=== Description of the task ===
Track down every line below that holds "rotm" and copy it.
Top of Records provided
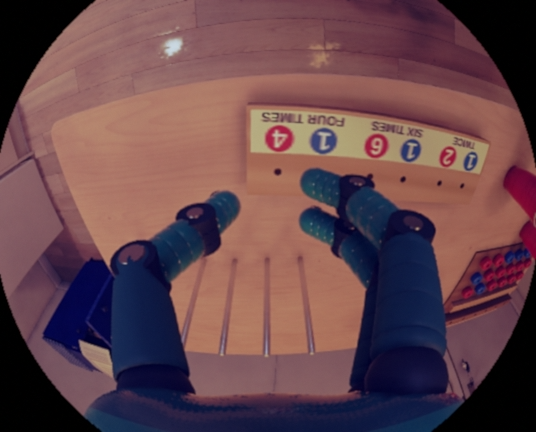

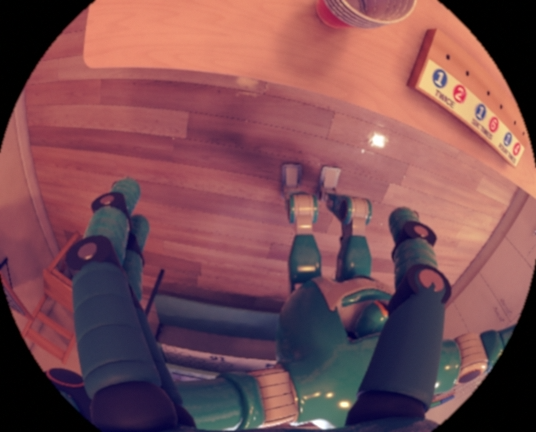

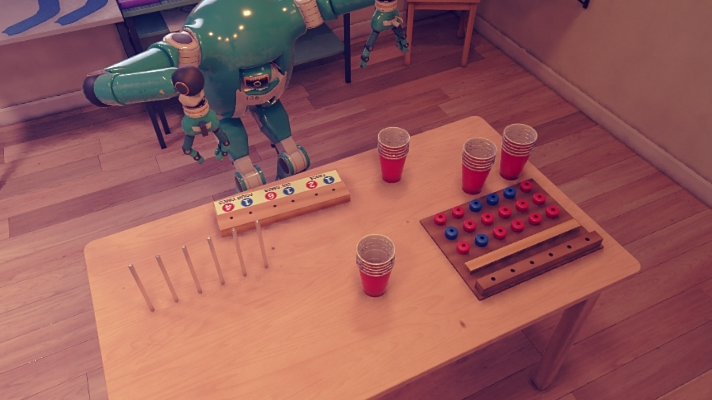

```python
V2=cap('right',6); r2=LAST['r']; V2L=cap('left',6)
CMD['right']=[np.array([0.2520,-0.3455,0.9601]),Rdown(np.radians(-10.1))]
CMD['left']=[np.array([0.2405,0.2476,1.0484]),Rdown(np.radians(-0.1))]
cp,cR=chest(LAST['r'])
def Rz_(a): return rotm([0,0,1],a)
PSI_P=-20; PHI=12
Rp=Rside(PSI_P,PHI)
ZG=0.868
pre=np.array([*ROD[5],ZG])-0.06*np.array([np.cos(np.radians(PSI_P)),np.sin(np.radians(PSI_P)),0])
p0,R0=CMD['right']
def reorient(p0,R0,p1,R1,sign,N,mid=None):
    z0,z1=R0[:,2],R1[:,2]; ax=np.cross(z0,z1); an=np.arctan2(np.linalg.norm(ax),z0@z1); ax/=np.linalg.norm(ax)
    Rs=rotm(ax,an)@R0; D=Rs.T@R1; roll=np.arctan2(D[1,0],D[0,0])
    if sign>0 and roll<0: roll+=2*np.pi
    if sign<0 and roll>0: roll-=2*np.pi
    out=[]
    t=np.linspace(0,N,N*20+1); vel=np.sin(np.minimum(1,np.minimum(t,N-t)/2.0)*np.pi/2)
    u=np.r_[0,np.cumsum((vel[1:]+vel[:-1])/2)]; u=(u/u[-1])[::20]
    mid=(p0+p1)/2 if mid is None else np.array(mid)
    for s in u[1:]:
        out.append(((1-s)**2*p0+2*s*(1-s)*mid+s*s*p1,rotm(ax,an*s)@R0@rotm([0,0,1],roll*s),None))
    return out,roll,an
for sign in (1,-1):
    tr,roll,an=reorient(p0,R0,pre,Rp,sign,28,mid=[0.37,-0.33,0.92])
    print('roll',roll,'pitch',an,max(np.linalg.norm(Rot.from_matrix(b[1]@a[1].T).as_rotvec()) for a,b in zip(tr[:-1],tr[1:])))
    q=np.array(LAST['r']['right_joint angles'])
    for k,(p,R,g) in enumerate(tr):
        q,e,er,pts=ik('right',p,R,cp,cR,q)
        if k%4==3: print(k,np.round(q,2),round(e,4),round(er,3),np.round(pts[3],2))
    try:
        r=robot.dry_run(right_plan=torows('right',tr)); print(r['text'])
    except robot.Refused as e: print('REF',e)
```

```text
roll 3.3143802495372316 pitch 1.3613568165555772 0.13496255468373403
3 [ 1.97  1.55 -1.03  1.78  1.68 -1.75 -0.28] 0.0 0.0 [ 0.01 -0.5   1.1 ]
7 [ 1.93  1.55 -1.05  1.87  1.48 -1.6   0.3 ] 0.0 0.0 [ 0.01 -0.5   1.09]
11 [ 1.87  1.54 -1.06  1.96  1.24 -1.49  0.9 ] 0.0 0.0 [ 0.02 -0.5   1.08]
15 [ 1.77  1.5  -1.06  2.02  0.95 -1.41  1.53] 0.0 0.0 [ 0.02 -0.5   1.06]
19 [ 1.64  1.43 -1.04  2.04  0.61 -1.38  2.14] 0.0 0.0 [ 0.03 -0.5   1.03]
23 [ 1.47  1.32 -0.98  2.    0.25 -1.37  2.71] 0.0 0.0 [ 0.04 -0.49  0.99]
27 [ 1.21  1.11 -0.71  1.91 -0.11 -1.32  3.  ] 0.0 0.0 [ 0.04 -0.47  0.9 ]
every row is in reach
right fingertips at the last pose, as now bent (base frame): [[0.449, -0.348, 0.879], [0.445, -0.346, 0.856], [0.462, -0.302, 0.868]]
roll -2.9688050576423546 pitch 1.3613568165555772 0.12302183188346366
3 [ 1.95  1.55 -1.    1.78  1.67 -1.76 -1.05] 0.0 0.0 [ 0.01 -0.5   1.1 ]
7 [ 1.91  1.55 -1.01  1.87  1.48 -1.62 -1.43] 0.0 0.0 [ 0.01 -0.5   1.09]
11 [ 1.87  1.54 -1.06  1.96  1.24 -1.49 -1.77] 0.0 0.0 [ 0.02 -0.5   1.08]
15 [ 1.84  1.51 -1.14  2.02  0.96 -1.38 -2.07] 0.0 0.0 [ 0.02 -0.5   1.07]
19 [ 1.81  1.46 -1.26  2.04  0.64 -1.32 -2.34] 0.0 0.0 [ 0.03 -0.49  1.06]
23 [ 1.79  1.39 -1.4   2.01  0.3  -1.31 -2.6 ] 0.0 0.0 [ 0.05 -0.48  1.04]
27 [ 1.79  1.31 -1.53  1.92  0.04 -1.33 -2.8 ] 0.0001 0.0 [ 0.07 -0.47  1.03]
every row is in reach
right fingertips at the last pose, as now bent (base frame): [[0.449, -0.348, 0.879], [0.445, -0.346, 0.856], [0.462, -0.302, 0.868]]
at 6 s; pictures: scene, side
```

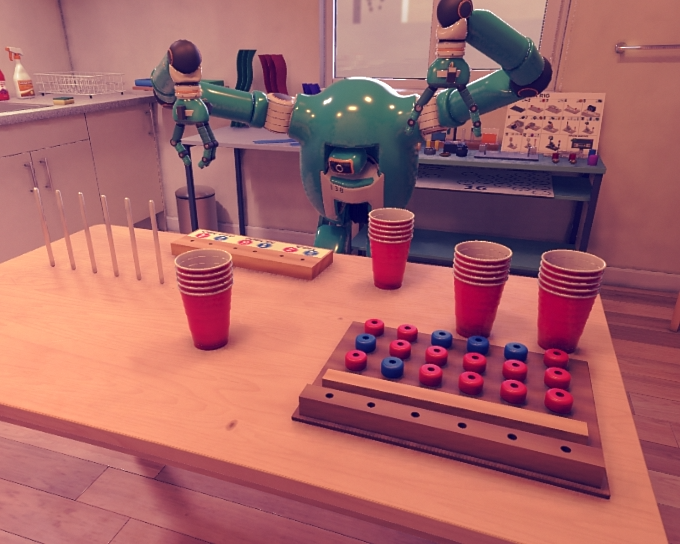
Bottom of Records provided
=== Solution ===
def Rz_(a): return rotm([0,0,1],a)
    Rs=rotm(ax,an)@R0; D=Rs.T@R1; roll=np.arctan2(D[1,0],D[0,0])
        out.append(((1-s)**2*p0+2*s*(1-s)*mid+s*s*p1,rotm(ax,an*s)@R0@rotm([0,0,1],roll*s),None))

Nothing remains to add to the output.